To date, much of deep learning has used supervised learning to provide machines a human-like object recognition capability. For example, supervised learning can do a good job telling the difference between a Corgi and a German Shepherd, and labeled images of both breeds are readily available for training.

To give machines a more “imaginative” capability, such as imagining how a wintery scene would look like in the summer, Liu and team used unsupervised learning and generative modeling. An example of their work is shown below, where the winter and sunny scenes on the left are the inputs and the imagined corresponding summer and rainy scenes are on the right.

The NVIDIA Research team’s work uses a pair of generative adversarial networks (GANs) with a shared latent space assumption to obtain these stunning results. Considering the top two images above, the first GAN is trained on the winter scene — overcast skies, bare trees, snow covering just about everything but the cars sailing down the frozen road. The second GAN is trained to understand generally what summer looks like, but hasn’t been trained on the same specific scene as its counterpart.

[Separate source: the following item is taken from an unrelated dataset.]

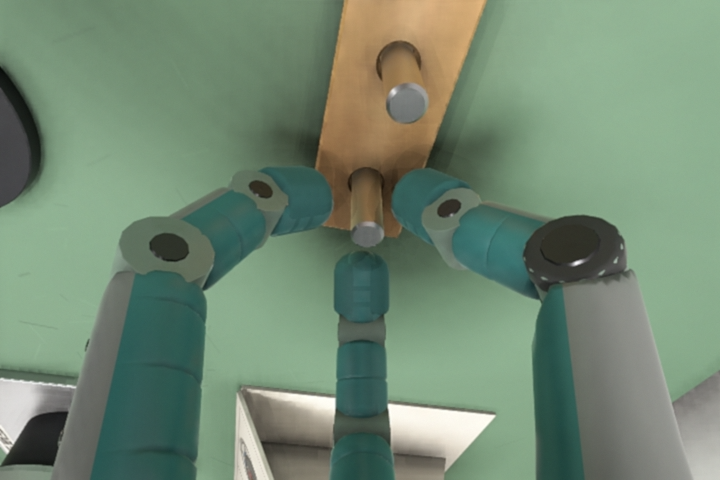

And how could it? You’d need the same footage recorded from the same vantage point, with the same perspective and with all the oncoming traffic and other details in exact same location — for both summer and winter. The unsupervised learning developed by the team removes the need for this capture and labeling, which would otherwise take extensive time and manpower.

This unsupervised translation is enabled through a shared latent space assumption, which associates the GANs with each other by tying some of their parameters together. A summery translation of the wintery scene can be generated by transferring the representation from the first GAN to the second.

The use of GANs isn’t novel in unsupervised learning, but the NVIDIA research produced results — with shadows peeking through thick foliage under partly cloudy skies — far ahead of anything seen before.

The potential benefits of this technique are widespread. In addition to needing less labeled data and the associated time and effort to create and ingest it, deep learning experts can apply the technique across domains. For self-driving cars alone, training data could be captured once and then simulated across a variety of virtual conditions: sunny, cloudy, snowy, rainy, nighttime, etc.